Colombian-born musician

Lucrecia Dalt (born 20 December 1980) is a Colombian experimental musician who currently resides in New Mexico. While her earlier releases were rooted in electronic dance music, her work has evolved over time to become more overtly abstract and experimental.

==Biography==
Dalt was born in Pereira, Colombia. She studied civil engineering and worked for two years in a geotechnical company in Medellín before deciding to pursue music.

Her first recordings were released by Colombian collective Series under the name Lucrecia. After meeting Gudrun Gut, she contributed four songs to the 4 Women No Cry compilation released on Monika Enterprise in 2008.

After moving to Europe, she released a series of recordings, including a release on Nicolás Jaar's Other People imprint and a series of collaborations with Aaron Dilloway. Among her more recent releases are the albums Anticlines (2018), No Era Sólida (2020), and ¡Ay! (2022), on RVNG Intl.

In 2022, Dalt announced her debut film score for The Seed, a sci-fi horror film directed by Sam Walker.

British music magazine The Wire named ¡Ay! record of the year 2022.

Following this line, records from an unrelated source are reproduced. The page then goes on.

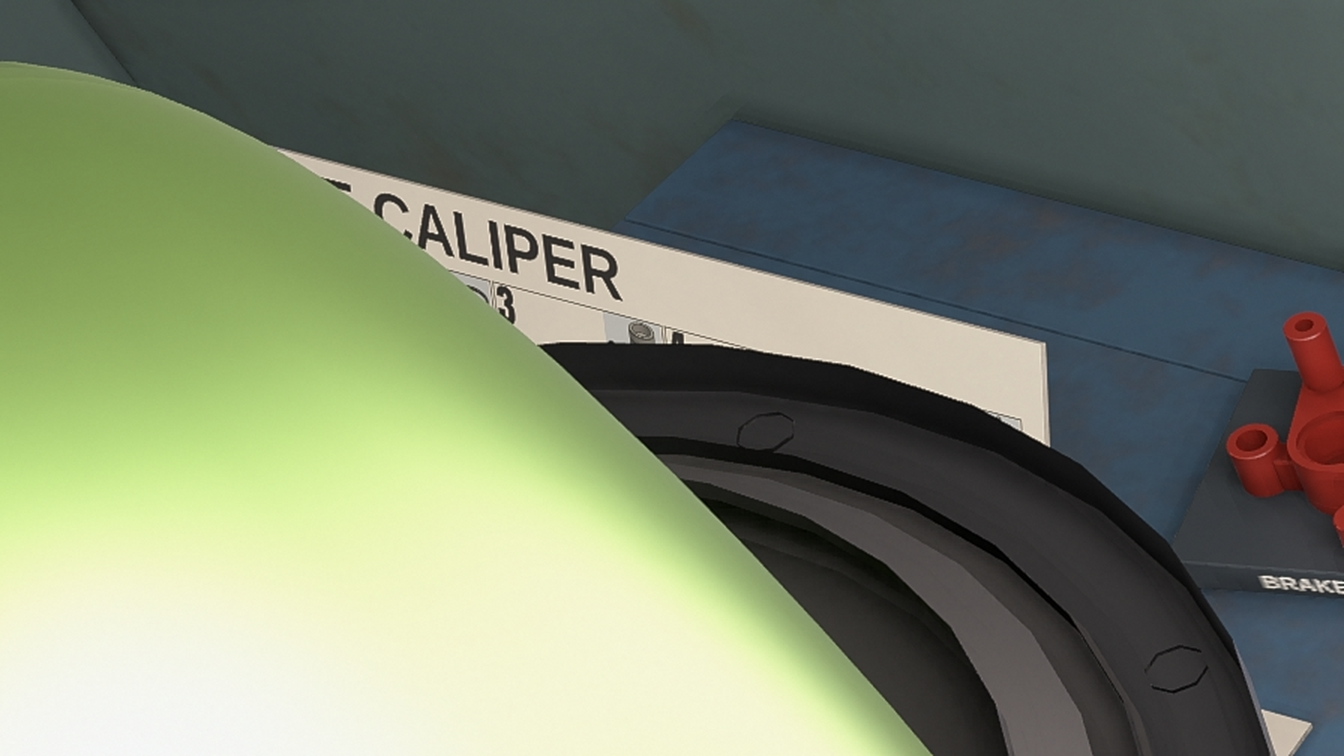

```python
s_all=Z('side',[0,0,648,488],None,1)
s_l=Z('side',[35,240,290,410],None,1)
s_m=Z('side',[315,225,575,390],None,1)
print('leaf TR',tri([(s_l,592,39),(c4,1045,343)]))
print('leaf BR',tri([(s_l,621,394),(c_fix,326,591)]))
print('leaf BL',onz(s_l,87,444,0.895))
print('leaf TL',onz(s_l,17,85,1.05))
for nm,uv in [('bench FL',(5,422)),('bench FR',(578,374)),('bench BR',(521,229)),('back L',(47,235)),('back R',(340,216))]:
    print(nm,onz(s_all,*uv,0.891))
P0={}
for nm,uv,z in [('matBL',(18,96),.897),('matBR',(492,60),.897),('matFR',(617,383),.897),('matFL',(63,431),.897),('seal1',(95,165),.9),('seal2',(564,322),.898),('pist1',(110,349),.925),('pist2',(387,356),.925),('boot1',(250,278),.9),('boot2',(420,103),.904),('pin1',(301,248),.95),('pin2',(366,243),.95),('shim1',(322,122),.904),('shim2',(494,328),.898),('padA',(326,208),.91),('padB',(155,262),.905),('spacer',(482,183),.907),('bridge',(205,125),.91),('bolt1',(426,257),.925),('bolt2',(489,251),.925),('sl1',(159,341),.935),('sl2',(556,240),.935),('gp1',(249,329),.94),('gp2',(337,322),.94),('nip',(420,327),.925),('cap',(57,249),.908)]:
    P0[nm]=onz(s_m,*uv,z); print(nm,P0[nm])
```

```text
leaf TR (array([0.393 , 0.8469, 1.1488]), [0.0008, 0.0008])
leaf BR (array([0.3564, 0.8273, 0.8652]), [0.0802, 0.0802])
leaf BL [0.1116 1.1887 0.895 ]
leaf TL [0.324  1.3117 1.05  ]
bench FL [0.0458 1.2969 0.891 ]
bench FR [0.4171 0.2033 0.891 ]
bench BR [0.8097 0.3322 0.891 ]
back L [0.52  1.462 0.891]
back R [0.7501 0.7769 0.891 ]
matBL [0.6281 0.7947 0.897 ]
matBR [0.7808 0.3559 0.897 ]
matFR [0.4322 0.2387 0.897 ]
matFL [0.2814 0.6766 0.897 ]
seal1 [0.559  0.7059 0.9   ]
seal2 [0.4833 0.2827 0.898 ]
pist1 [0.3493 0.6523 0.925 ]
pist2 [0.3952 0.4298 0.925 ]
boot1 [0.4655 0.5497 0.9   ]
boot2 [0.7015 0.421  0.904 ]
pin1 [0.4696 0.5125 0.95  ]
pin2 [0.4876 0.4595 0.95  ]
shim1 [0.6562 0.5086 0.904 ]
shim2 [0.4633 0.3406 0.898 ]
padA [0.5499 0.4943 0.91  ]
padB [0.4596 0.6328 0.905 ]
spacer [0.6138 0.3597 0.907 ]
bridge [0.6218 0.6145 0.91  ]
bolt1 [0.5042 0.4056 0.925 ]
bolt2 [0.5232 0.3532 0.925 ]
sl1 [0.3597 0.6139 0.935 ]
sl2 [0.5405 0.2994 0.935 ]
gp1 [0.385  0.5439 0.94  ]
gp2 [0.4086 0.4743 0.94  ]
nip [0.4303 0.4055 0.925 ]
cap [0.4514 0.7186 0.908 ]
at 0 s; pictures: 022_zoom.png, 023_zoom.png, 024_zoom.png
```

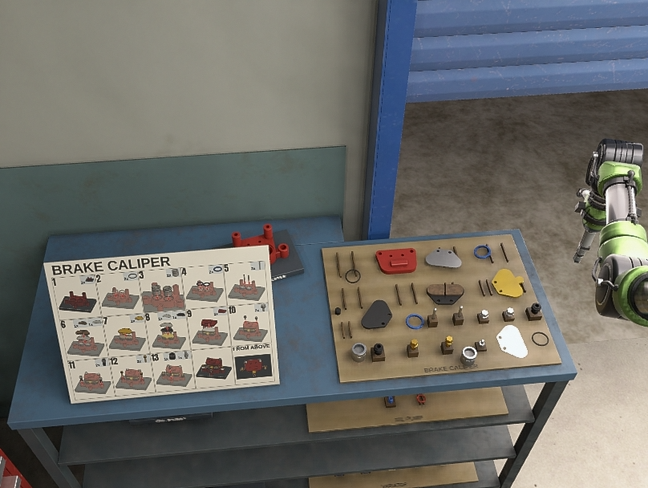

Dalt released her seventh studio album, A Danger to Ourselves, as Lucrecia Dalt on 5 September 2025.

==Personal life==
As of September 2025, Dalt was in a relationship with the English musician David Sylvian.

==Discography==
===As Lucrecia===
Albums
- Acerca (Mil records, 2005)
- Acerca Re-edit (Series, 2005)
- Congost (Pruna Recordings, 2009)

EPs
- Like Being Home (Series, 2007)

Remixes
- Camila López + Flamante – Move & Remove Remixes (Series, 2009)

Guest appearances
- [Neuma] – Tobi Ishi (Series, 2008)

Compilation appearances
- Cubik EP (Latin Lovr Crw, 2004)
- 4 Women No Cry Vol. 3 (Monika Enterprise, 2008)

===As Lucrecia Dalt===
Studio albums
- Commotus (Human Ear Music, 2012)
- Syzygy (Human Ear Music, 2013)
- Ou (Care Of Editions, 2015)
- Anticlines (RVNG Intl., 2018)
- No Era Sólida (RVNG Intl., 2020)
- ¡Ay! (RVNG Intl., 2022)
- A Danger to Ourselves (RVNG Intl., 2025)

Score albums
- The Seed (Original Score) (Invada Records, 2022)
- The Baby (Original Score) (Invada Records, 2022)
- Rabbit Trap (Original Motion Picture Soundtrack) (Invada Records, 2025)

EPs
- Lucrecia Dalt (Other People, 2014)
- Caes EP (RVNG Intl., 2025)

Compilation appearances
- Series Volumen 2 (Series, 2010)

===With F.S.Blumm===
- Cuatro Covers (La Bèl Netlabel, 2011)

===With Aaron Dilloway===
Albums
- Field Recordings in the Forest of Colombia (self-released, 2020)
- Lucy and Aaron (Hanson, 2021)

EPs
- Dragon Loops (Deceptions Order bank, 2019)
- Demands of Ordinary Devotion (Hanson, 2021)
- The Blob (Hanson, 2021)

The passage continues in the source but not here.